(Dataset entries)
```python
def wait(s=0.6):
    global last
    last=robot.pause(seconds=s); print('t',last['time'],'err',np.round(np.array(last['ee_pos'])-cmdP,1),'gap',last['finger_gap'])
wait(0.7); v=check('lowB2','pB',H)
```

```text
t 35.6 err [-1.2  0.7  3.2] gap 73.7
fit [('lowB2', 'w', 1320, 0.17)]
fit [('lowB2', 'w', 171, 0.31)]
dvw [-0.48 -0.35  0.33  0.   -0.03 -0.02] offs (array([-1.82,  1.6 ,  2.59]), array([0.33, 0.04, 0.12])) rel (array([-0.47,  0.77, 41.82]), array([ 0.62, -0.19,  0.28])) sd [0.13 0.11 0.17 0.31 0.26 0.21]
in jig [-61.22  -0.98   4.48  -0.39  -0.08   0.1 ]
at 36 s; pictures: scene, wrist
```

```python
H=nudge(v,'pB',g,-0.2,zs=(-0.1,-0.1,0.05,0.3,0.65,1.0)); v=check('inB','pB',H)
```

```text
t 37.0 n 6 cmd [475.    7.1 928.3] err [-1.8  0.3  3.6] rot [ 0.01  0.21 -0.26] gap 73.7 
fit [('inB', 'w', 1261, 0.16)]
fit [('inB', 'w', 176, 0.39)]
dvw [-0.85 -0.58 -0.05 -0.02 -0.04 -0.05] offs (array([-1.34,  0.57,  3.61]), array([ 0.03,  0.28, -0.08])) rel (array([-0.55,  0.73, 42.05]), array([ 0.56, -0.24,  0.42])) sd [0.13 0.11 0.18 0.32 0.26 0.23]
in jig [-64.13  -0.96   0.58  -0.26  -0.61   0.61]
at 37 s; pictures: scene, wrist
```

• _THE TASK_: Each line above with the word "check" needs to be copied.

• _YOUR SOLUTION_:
wait(0.7); v=check('lowB2','pB',H)
H=nudge(v,'pB',g,-0.2,zs=(-0.1,-0.1,0.05,0.3,0.65,1.0)); v=check('inB','pB',H)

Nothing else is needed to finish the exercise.